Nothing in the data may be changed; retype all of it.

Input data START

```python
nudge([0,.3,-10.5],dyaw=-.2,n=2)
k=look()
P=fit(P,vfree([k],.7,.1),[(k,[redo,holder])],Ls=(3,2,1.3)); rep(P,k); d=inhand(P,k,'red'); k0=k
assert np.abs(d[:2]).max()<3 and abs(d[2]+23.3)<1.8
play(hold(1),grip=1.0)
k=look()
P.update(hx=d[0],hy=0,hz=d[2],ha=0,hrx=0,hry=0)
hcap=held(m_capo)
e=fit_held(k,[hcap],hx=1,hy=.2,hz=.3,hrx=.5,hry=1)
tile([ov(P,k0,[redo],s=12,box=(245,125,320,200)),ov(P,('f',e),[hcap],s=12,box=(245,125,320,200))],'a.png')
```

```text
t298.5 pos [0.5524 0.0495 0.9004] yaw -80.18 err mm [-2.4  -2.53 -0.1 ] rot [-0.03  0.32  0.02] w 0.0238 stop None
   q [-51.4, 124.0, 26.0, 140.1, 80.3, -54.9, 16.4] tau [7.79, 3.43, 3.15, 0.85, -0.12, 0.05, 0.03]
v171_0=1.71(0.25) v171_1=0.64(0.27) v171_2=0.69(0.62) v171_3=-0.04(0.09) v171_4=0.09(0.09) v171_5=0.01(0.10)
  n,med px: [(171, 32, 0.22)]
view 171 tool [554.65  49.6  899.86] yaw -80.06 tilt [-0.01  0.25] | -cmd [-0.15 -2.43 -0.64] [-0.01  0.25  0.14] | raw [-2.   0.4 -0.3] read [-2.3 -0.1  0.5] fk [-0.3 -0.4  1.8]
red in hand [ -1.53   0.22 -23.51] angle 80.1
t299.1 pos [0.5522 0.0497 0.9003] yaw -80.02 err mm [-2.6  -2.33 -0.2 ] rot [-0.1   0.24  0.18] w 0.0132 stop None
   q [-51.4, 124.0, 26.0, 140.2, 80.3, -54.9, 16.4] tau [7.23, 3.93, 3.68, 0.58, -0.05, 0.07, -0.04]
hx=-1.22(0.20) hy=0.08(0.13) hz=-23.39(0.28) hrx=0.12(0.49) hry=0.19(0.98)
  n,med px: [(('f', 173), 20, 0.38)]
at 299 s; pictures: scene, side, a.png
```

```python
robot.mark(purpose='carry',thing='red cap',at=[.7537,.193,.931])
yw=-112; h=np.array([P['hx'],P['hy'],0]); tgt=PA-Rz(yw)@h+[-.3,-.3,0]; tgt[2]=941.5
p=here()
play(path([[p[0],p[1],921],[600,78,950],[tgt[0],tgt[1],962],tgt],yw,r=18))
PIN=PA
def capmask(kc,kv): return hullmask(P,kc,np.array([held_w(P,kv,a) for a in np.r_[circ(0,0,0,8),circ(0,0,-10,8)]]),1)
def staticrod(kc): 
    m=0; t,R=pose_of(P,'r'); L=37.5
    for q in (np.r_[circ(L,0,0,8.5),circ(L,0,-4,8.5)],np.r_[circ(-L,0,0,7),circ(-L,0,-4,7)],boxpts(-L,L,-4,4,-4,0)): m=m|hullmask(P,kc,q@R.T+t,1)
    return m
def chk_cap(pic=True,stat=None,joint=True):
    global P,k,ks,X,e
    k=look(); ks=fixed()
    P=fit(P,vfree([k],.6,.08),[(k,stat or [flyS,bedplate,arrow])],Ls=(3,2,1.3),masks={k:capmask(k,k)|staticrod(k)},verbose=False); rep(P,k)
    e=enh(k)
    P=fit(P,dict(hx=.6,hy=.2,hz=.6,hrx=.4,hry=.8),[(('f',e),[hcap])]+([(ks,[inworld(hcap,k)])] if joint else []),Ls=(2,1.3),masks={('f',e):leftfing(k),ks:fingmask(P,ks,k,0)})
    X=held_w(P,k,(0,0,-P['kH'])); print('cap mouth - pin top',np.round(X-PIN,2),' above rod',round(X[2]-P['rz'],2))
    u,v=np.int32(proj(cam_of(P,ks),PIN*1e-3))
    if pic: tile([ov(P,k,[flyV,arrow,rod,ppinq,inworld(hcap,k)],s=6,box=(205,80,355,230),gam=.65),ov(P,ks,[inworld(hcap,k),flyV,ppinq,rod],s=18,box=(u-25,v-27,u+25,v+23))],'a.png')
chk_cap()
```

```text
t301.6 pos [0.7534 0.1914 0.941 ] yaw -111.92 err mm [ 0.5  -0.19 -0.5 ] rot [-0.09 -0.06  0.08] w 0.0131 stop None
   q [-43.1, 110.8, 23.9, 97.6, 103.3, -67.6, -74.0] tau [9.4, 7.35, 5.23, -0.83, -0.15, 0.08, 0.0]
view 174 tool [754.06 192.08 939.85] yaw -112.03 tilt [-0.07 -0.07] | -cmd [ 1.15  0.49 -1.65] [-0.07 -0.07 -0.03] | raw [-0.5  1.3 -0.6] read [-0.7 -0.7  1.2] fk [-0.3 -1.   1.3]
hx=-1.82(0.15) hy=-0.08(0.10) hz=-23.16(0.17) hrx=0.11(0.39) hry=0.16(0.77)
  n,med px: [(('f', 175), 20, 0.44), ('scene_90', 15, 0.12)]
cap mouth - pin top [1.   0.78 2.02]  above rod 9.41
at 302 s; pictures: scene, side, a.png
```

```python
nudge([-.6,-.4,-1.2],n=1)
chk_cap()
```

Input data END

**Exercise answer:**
```python
nudge([0,.3,-10.5],dyaw=-.2,n=2)
k=look()
P=fit(P,vfree([k],.7,.1),[(k,[redo,holder])],Ls=(3,2,1.3)); rep(P,k); d=inhand(P,k,'red'); k0=k
assert np.abs(d[:2]).max()<3 and abs(d[2]+23.3)<1.8
play(hold(1),grip=1.0)
k=look()
P.update(hx=d[0],hy=0,hz=d[2],ha=0,hrx=0,hry=0)
hcap=held(m_capo)
e=fit_held(k,[hcap],hx=1,hy=.2,hz=.3,hrx=.5,hry=1)
tile([ov(P,k0,[redo],s=12,box=(245,125,320,200)),ov(P,('f',e),[hcap],s=12,box=(245,125,320,200))],'a.png')
```

```text
t298.5 pos [0.5524 0.0495 0.9004] yaw -80.18 err mm [-2.4  -2.53 -0.1 ] rot [-0.03  0.32  0.02] w 0.0238 stop None
   q [-51.4, 124.0, 26.0, 140.1, 80.3, -54.9, 16.4] tau [7.79, 3.43, 3.15, 0.85, -0.12, 0.05, 0.03]
v171_0=1.71(0.25) v171_1=0.64(0.27) v171_2=0.69(0.62) v171_3=-0.04(0.09) v171_4=0.09(0.09) v171_5=0.01(0.10)
  n,med px: [(171, 32, 0.22)]
view 171 tool [554.65  49.6  899.86] yaw -80.06 tilt [-0.01  0.25] | -cmd [-0.15 -2.43 -0.64] [-0.01  0.25  0.14] | raw [-2.   0.4 -0.3] read [-2.3 -0.1  0.5] fk [-0.3 -0.4  1.8]
red in hand [ -1.53   0.22 -23.51] angle 80.1
t299.1 pos [0.5522 0.0497 0.9003] yaw -80.02 err mm [-2.6  -2.33 -0.2 ] rot [-0.1   0.24  0.18] w 0.0132 stop None
   q [-51.4, 124.0, 26.0, 140.2, 80.3, -54.9, 16.4] tau [7.23, 3.93, 3.68, 0.58, -0.05, 0.07, -0.04]
hx=-1.22(0.20) hy=0.08(0.13) hz=-23.39(0.28) hrx=0.12(0.49) hry=0.19(0.98)
  n,med px: [(('f', 173), 20, 0.38)]
at 299 s; pictures: scene, side, a.png
```

```python
robot.mark(purpose='carry',thing='red cap',at=[.7537,.193,.931])
yw=-112; h=np.array([P['hx'],P['hy'],0]); tgt=PA-Rz(yw)@h+[-.3,-.3,0]; tgt[2]=941.5
p=here()
play(path([[p[0],p[1],921],[600,78,950],[tgt[0],tgt[1],962],tgt],yw,r=18))
PIN=PA
def capmask(kc,kv): return hullmask(P,kc,np.array([held_w(P,kv,a) for a in np.r_[circ(0,0,0,8),circ(0,0,-10,8)]]),1)
def staticrod(kc): 
    m=0; t,R=pose_of(P,'r'); L=37.5
    for q in (np.r_[circ(L,0,0,8.5),circ(L,0,-4,8.5)],np.r_[circ(-L,0,0,7),circ(-L,0,-4,7)],boxpts(-L,L,-4,4,-4,0)): m=m|hullmask(P,kc,q@R.T+t,1)
    return m
def chk_cap(pic=True,stat=None,joint=True):
    global P,k,ks,X,e
    k=look(); ks=fixed()
    P=fit(P,vfree([k],.6,.08),[(k,stat or [flyS,bedplate,arrow])],Ls=(3,2,1.3),masks={k:capmask(k,k)|staticrod(k)},verbose=False); rep(P,k)
    e=enh(k)
    P=fit(P,dict(hx=.6,hy=.2,hz=.6,hrx=.4,hry=.8),[(('f',e),[hcap])]+([(ks,[inworld(hcap,k)])] if joint else []),Ls=(2,1.3),masks={('f',e):leftfing(k),ks:fingmask(P,ks,k,0)})
    X=held_w(P,k,(0,0,-P['kH'])); print('cap mouth - pin top',np.round(X-PIN,2),' above rod',round(X[2]-P['rz'],2))
    u,v=np.int32(proj(cam_of(P,ks),PIN*1e-3))
    if pic: tile([ov(P,k,[flyV,arrow,rod,ppinq,inworld(hcap,k)],s=6,box=(205,80,355,230),gam=.65),ov(P,ks,[inworld(hcap,k),flyV,ppinq,rod],s=18,box=(u-25,v-27,u+25,v+23))],'a.png')
chk_cap()
```

```text
t301.6 pos [0.7534 0.1914 0.941 ] yaw -111.92 err mm [ 0.5  -0.19 -0.5 ] rot [-0.09 -0.06  0.08] w 0.0131 stop None
   q [-43.1, 110.8, 23.9, 97.6, 103.3, -67.6, -74.0] tau [9.4, 7.35, 5.23, -0.83, -0.15, 0.08, 0.0]
view 174 tool [754.06 192.08 939.85] yaw -112.03 tilt [-0.07 -0.07] | -cmd [ 1.15  0.49 -1.65] [-0.07 -0.07 -0.03] | raw [-0.5  1.3 -0.6] read [-0.7 -0.7  1.2] fk [-0.3 -1.   1.3]
hx=-1.82(0.15) hy=-0.08(0.10) hz=-23.16(0.17) hrx=0.11(0.39) hry=0.16(0.77)
  n,med px: [(('f', 175), 20, 0.44), ('scene_90', 15, 0.12)]
cap mouth - pin top [1.   0.78 2.02]  above rod 9.41
at 302 s; pictures: scene, side, a.png
```

```python
nudge([-.6,-.4,-1.2],n=1)
chk_cap()
```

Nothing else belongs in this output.